Sure-Foot Aluminum Bar Clamps


Rockler phenolic router table with pro fence and basic stand

Rockler Phenolic Router Table with Pro Fence and Basic Stand


David Picciuto: Welcome to Make Something with me, David Picciuto. Today we're going to make this kitchen table with a drop-leaf using a rule joint and hinges from Brusso Hardware. This looks like an easy project but we ran into a few challenges along the way. Check it.

This is our kitchen and it has this cool restaurant-style booth in here, but it's got this round table that doesn't really fit the space and it blocks access to the kitchen. What I want to do is I want to replace this round table with something square. I went to my local Home Center and got some of this insulation foam here and made a square template that would fit the space. It's even got the little drop leaf here to allow access into the kitchen. Instead of a typical table where the grain runs along the edge, I think I'm going to have it go from corner to corner this way. Let's head on over the shop and get started.

To get started, I'm going to rip all my boards to width, cross-cut them to length and then glue them up. I have all my boards here in this diamond pattern. The reason for that is I'm going to have the table go this way, so the grain is not running parallel with the edge. If I just glue this all up I'm going to have inconsistencies along the top. I don't have a sander big enough to do this. Nobody has a sander big enough to do this. What I'm going to do is I'm going to take the Festool Domino and I'm going to put some dominoes in there and that should help line everything up when it comes time for the glue-up.

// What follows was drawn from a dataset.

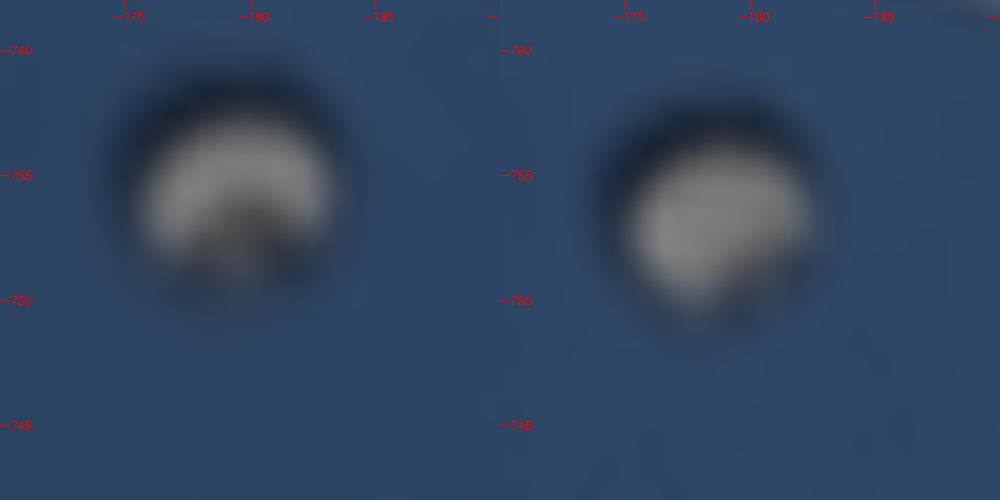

Eric: Can we move that can?

David: No. Actually, it's collecting leak from the pipe up here.

Eric: Oh, cool.

David: Hashtag real life. Time to put some biscuits in here. Just remove all this excess glue. We have our glued up board here all sanded flat. I'm going to take our template from before to help me kind of align where I want this to be. We're going to take a jigsaw, we're going to cut this all the way around and then we'll probably take a circular saw to this so we get a nice straight cut.

I round it over both sides, gave it a little bullnose profile there. I'm going to cut off the part that's going to be the leaf right here. You can see my pencil line on here. I have a straight edge clamped down to there. I'm just going to take my circular saw.

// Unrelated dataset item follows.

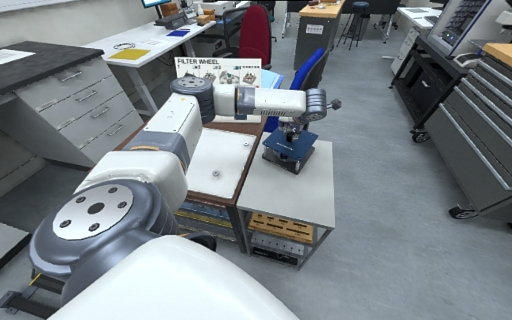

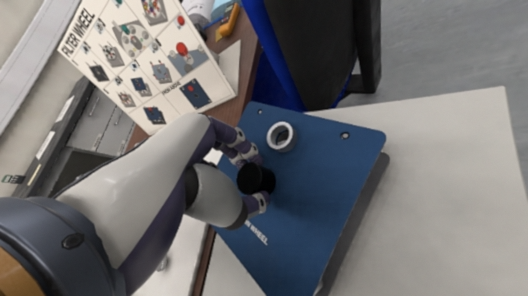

This is a set and as you can see, they match up perfect. We'll do one bit on one side, one bit on the other side, and then when the board comes up, they meet nice and flush and it has this little curved beautiful little drop leaf action thingy. Check it. I have the bit in my router here to cut what's called the rule joint. I have a piece of plywood underneath here for the bearing to ride up against. Then on the leaf part, I have another bit mounted in my router table and we'll cut that next.

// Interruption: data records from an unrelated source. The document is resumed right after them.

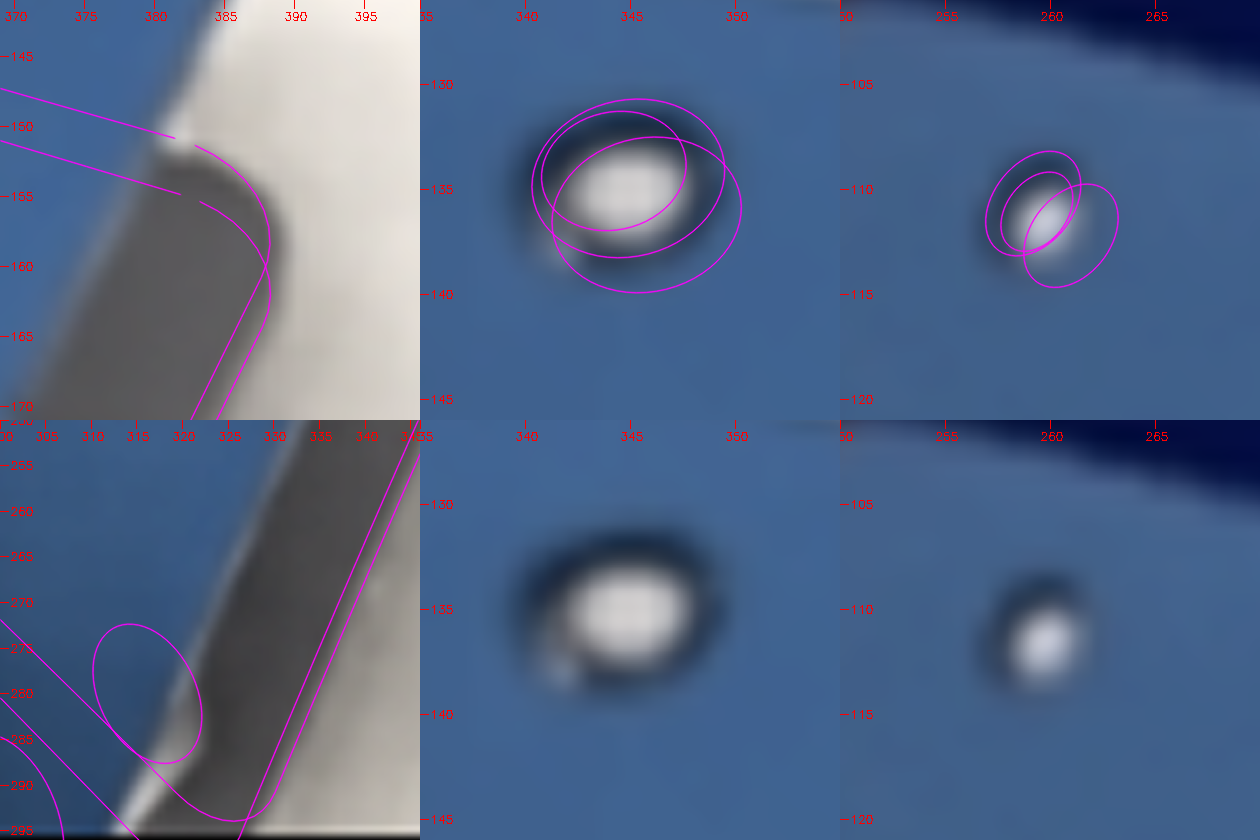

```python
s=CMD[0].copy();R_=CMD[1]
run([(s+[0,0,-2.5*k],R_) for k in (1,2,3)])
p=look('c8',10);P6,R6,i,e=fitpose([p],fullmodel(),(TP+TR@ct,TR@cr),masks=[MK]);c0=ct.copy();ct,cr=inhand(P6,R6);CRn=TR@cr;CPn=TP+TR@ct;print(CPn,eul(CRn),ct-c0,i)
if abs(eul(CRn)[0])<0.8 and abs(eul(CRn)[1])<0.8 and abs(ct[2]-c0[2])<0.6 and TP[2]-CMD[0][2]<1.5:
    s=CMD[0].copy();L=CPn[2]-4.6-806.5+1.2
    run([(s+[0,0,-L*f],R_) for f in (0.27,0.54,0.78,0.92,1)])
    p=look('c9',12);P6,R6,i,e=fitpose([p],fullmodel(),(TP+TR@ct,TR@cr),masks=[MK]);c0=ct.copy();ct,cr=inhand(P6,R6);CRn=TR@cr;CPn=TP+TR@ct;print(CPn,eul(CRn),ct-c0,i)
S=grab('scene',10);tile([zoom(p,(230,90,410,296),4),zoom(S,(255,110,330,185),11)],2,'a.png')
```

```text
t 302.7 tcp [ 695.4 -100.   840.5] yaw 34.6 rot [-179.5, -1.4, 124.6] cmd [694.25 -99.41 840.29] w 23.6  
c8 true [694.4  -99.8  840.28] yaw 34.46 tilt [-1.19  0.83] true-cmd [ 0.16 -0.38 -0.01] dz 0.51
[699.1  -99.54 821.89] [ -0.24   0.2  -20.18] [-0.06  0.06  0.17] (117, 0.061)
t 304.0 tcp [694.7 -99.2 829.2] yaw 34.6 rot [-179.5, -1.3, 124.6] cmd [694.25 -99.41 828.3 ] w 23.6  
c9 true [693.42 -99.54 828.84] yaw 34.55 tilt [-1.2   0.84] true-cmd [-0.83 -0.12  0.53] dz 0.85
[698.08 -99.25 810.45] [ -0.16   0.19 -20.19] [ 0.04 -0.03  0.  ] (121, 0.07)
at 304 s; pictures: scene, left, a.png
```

Two things. One, I forgot to put my dust mask on and it makes a mess. Second, is you can actually run this all along the top and have that as your decorative profile, but I'm only going to have it on the hinge here. Let's move over to the router table, wipe off my crotch, and do the leaf.

Okay. This time I forgot to turn the dust collection on. I'm a moron. I'm a total moron. Sorry, Eric. That fits perfect. Nice and flush up top. The one thing I didn't think about, making all kinds of mistakes today, I didn't even think about this. When you push that in, my ends don't meet up now. If that's flush, this is not. I actually have to cut this off, round it over, and fix that.

There's no frustration or adjustment after the install. The hinges performed as expected every single time. Think about this, how long did it take to make your last cabinet or box? Why not finish it with hardware equal to your efforts? Brusso has been making high-precision hardware for over years in the USA. Their entire line comes in solid brass or stainless steel at brusso.com. Brusso Hardware provides high-quality, American-made woodworking hardware for furniture, cabinets, boxes, and more. Learn more about their hardware at brusso.com. All right guys, let's get back to this project and finish it up.

I need a little bit of space between the boards. I'm just going to put up some tape in there. That just makes sure that they don't rub up against each other. These actually are going to go this way. Not only do we have two more to set out so this sits flush, but then we also have to route a little deeper right here where the actual hinge goes. If you notice here's my cut line and here's my pencil line, so far up to this point I'm doing it the correct way.

Now, I'm writing out the groove for the barrel of the hinge. Not on the pencil line, but on the cut line. The wrong place. Now, the Brusso hinges come with a steel screw that you use first then use the brass screws because brass is a brittle metal and you don't want to break off your nice brass screws into your project. Now I'm just going to cut another piece that's the exact same size as a base that this is going to screw into. That way, the screws have a little bit more depth.

All right. I glued this piece on there that's going to attach to the base. I got the finish on here. Now, it is time to attach the hinges which got a really, really good fit in there. At this point, I still don't realize that the hinges are in wrong. All right. Let's remove these clamps.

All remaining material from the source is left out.